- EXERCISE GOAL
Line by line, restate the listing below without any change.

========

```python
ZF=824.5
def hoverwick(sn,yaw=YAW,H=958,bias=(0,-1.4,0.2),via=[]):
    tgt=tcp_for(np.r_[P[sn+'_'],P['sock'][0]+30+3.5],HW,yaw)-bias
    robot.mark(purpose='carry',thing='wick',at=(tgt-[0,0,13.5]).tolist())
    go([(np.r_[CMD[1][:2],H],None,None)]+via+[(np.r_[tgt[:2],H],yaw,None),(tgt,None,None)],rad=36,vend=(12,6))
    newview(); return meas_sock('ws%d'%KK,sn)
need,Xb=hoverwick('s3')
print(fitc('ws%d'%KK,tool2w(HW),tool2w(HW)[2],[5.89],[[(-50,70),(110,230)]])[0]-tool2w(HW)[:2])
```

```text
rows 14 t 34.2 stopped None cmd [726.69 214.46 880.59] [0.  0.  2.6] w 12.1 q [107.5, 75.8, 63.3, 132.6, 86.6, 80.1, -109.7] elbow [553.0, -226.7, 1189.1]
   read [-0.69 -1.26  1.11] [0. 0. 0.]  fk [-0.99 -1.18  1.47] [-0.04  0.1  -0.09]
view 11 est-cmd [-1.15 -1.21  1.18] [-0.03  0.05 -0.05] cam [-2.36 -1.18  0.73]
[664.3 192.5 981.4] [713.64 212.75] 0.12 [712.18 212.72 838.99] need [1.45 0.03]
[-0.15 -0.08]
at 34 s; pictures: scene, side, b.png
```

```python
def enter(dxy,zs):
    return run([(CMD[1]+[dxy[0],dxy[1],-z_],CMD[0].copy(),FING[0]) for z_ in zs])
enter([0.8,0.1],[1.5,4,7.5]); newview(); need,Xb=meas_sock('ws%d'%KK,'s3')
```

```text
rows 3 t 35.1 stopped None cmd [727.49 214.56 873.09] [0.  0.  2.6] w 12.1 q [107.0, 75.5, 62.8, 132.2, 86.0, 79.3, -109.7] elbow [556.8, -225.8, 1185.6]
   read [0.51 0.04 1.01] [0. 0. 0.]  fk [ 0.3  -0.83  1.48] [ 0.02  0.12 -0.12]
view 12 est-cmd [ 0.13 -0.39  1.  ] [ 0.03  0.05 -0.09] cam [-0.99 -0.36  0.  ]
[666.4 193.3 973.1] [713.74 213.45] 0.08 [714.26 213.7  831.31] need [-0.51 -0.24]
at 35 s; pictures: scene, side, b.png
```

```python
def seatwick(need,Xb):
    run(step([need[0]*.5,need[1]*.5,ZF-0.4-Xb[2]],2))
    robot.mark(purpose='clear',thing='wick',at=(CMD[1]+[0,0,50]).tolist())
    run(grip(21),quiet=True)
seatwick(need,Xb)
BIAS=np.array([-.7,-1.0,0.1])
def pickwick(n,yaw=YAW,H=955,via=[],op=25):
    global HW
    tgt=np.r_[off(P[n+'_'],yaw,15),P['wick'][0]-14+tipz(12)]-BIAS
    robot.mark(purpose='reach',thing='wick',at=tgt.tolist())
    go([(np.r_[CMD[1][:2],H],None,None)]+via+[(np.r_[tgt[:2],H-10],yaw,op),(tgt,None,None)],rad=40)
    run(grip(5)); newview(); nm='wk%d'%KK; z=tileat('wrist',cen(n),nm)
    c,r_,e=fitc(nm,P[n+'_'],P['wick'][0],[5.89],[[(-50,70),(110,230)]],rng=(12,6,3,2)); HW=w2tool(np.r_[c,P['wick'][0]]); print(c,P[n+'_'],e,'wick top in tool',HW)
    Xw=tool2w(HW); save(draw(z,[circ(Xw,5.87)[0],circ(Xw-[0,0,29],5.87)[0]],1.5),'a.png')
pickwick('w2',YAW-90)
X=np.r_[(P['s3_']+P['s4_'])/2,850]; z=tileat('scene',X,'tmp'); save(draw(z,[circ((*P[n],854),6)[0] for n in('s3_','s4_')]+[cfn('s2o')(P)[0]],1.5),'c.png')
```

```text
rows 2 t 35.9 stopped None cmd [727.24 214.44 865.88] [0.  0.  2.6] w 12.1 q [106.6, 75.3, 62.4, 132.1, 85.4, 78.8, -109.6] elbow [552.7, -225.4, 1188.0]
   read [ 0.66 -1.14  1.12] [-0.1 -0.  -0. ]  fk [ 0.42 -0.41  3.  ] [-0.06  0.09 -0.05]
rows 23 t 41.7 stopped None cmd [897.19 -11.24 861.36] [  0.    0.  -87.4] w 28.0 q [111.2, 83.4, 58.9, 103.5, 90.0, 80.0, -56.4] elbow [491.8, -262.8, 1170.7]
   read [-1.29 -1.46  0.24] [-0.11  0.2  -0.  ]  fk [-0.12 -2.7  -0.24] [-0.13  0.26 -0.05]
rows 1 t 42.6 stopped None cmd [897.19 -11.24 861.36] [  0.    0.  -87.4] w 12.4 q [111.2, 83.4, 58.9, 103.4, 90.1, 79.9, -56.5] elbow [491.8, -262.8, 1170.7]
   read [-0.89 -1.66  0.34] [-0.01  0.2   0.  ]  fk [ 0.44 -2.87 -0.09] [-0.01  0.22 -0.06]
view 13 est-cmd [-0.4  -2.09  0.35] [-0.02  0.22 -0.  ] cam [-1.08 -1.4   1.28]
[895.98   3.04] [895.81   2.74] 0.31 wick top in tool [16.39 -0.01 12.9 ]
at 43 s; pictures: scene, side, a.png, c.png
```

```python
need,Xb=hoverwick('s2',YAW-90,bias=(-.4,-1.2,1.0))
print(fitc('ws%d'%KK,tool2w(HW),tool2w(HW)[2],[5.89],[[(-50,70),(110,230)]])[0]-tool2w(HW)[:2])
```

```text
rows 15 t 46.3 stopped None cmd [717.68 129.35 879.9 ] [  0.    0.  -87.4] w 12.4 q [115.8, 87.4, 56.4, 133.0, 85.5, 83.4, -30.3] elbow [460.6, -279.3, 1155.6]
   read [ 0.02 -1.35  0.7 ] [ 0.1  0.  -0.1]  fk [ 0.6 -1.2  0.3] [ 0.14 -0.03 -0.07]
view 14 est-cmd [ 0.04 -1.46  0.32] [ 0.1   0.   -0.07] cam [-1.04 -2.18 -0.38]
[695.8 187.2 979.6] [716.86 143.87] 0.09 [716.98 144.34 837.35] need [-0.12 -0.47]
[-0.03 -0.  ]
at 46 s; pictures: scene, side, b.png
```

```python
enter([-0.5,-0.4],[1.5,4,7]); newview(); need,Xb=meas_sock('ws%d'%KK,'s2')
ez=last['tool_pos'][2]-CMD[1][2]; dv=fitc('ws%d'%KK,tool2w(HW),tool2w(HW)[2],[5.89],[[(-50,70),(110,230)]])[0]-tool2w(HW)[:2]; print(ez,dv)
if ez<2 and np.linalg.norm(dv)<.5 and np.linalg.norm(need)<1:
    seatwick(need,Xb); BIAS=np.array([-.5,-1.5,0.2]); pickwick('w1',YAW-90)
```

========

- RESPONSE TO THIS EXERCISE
```python
ZF=824.5
def hoverwick(sn,yaw=YAW,H=958,bias=(0,-1.4,0.2),via=[]):
    tgt=tcp_for(np.r_[P[sn+'_'],P['sock'][0]+30+3.5],HW,yaw)-bias
    robot.mark(purpose='carry',thing='wick',at=(tgt-[0,0,13.5]).tolist())
    go([(np.r_[CMD[1][:2],H],None,None)]+via+[(np.r_[tgt[:2],H],yaw,None),(tgt,None,None)],rad=36,vend=(12,6))
    newview(); return meas_sock('ws%d'%KK,sn)
need,Xb=hoverwick('s3')
print(fitc('ws%d'%KK,tool2w(HW),tool2w(HW)[2],[5.89],[[(-50,70),(110,230)]])[0]-tool2w(HW)[:2])
```

```text
rows 14 t 34.2 stopped None cmd [726.69 214.46 880.59] [0.  0.  2.6] w 12.1 q [107.5, 75.8, 63.3, 132.6, 86.6, 80.1, -109.7] elbow [553.0, -226.7, 1189.1]
   read [-0.69 -1.26  1.11] [0. 0. 0.]  fk [-0.99 -1.18  1.47] [-0.04  0.1  -0.09]
view 11 est-cmd [-1.15 -1.21  1.18] [-0.03  0.05 -0.05] cam [-2.36 -1.18  0.73]
[664.3 192.5 981.4] [713.64 212.75] 0.12 [712.18 212.72 838.99] need [1.45 0.03]
[-0.15 -0.08]
at 34 s; pictures: scene, side, b.png
```

```python
def enter(dxy,zs):
    return run([(CMD[1]+[dxy[0],dxy[1],-z_],CMD[0].copy(),FING[0]) for z_ in zs])
enter([0.8,0.1],[1.5,4,7.5]); newview(); need,Xb=meas_sock('ws%d'%KK,'s3')
```

```text
rows 3 t 35.1 stopped None cmd [727.49 214.56 873.09] [0.  0.  2.6] w 12.1 q [107.0, 75.5, 62.8, 132.2, 86.0, 79.3, -109.7] elbow [556.8, -225.8, 1185.6]
   read [0.51 0.04 1.01] [0. 0. 0.]  fk [ 0.3  -0.83  1.48] [ 0.02  0.12 -0.12]
view 12 est-cmd [ 0.13 -0.39  1.  ] [ 0.03  0.05 -0.09] cam [-0.99 -0.36  0.  ]
[666.4 193.3 973.1] [713.74 213.45] 0.08 [714.26 213.7  831.31] need [-0.51 -0.24]
at 35 s; pictures: scene, side, b.png
```

```python
def seatwick(need,Xb):
    run(step([need[0]*.5,need[1]*.5,ZF-0.4-Xb[2]],2))
    robot.mark(purpose='clear',thing='wick',at=(CMD[1]+[0,0,50]).tolist())
    run(grip(21),quiet=True)
seatwick(need,Xb)
BIAS=np.array([-.7,-1.0,0.1])
def pickwick(n,yaw=YAW,H=955,via=[],op=25):
    global HW
    tgt=np.r_[off(P[n+'_'],yaw,15),P['wick'][0]-14+tipz(12)]-BIAS
    robot.mark(purpose='reach',thing='wick',at=tgt.tolist())
    go([(np.r_[CMD[1][:2],H],None,None)]+via+[(np.r_[tgt[:2],H-10],yaw,op),(tgt,None,None)],rad=40)
    run(grip(5)); newview(); nm='wk%d'%KK; z=tileat('wrist',cen(n),nm)
    c,r_,e=fitc(nm,P[n+'_'],P['wick'][0],[5.89],[[(-50,70),(110,230)]],rng=(12,6,3,2)); HW=w2tool(np.r_[c,P['wick'][0]]); print(c,P[n+'_'],e,'wick top in tool',HW)
    Xw=tool2w(HW); save(draw(z,[circ(Xw,5.87)[0],circ(Xw-[0,0,29],5.87)[0]],1.5),'a.png')
pickwick('w2',YAW-90)
X=np.r_[(P['s3_']+P['s4_'])/2,850]; z=tileat('scene',X,'tmp'); save(draw(z,[circ((*P[n],854),6)[0] for n in('s3_','s4_')]+[cfn('s2o')(P)[0]],1.5),'c.png')
```

```text
rows 2 t 35.9 stopped None cmd [727.24 214.44 865.88] [0.  0.  2.6] w 12.1 q [106.6, 75.3, 62.4, 132.1, 85.4, 78.8, -109.6] elbow [552.7, -225.4, 1188.0]
   read [ 0.66 -1.14  1.12] [-0.1 -0.  -0. ]  fk [ 0.42 -0.41  3.  ] [-0.06  0.09 -0.05]
rows 23 t 41.7 stopped None cmd [897.19 -11.24 861.36] [  0.    0.  -87.4] w 28.0 q [111.2, 83.4, 58.9, 103.5, 90.0, 80.0, -56.4] elbow [491.8, -262.8, 1170.7]
   read [-1.29 -1.46  0.24] [-0.11  0.2  -0.  ]  fk [-0.12 -2.7  -0.24] [-0.13  0.26 -0.05]
rows 1 t 42.6 stopped None cmd [897.19 -11.24 861.36] [  0.    0.  -87.4] w 12.4 q [111.2, 83.4, 58.9, 103.4, 90.1, 79.9, -56.5] elbow [491.8, -262.8, 1170.7]
   read [-0.89 -1.66  0.34] [-0.01  0.2   0.  ]  fk [ 0.44 -2.87 -0.09] [-0.01  0.22 -0.06]
view 13 est-cmd [-0.4  -2.09  0.35] [-0.02  0.22 -0.  ] cam [-1.08 -1.4   1.28]
[895.98   3.04] [895.81   2.74] 0.31 wick top in tool [16.39 -0.01 12.9 ]
at 43 s; pictures: scene, side, a.png, c.png
```

```python
need,Xb=hoverwick('s2',YAW-90,bias=(-.4,-1.2,1.0))
print(fitc('ws%d'%KK,tool2w(HW),tool2w(HW)[2],[5.89],[[(-50,70),(110,230)]])[0]-tool2w(HW)[:2])
```

```text
rows 15 t 46.3 stopped None cmd [717.68 129.35 879.9 ] [  0.    0.  -87.4] w 12.4 q [115.8, 87.4, 56.4, 133.0, 85.5, 83.4, -30.3] elbow [460.6, -279.3, 1155.6]
   read [ 0.02 -1.35  0.7 ] [ 0.1  0.  -0.1]  fk [ 0.6 -1.2  0.3] [ 0.14 -0.03 -0.07]
view 14 est-cmd [ 0.04 -1.46  0.32] [ 0.1   0.   -0.07] cam [-1.04 -2.18 -0.38]
[695.8 187.2 979.6] [716.86 143.87] 0.09 [716.98 144.34 837.35] need [-0.12 -0.47]
[-0.03 -0.  ]
at 46 s; pictures: scene, side, b.png
```

```python
enter([-0.5,-0.4],[1.5,4,7]); newview(); need,Xb=meas_sock('ws%d'%KK,'s2')
ez=last['tool_pos'][2]-CMD[1][2]; dv=fitc('ws%d'%KK,tool2w(HW),tool2w(HW)[2],[5.89],[[(-50,70),(110,230)]])[0]-tool2w(HW)[:2]; print(ez,dv)
if ez<2 and np.linalg.norm(dv)<.5 and np.linalg.norm(need)<1:
    seatwick(need,Xb); BIAS=np.array([-.5,-1.5,0.2]); pickwick('w1',YAW-90)
```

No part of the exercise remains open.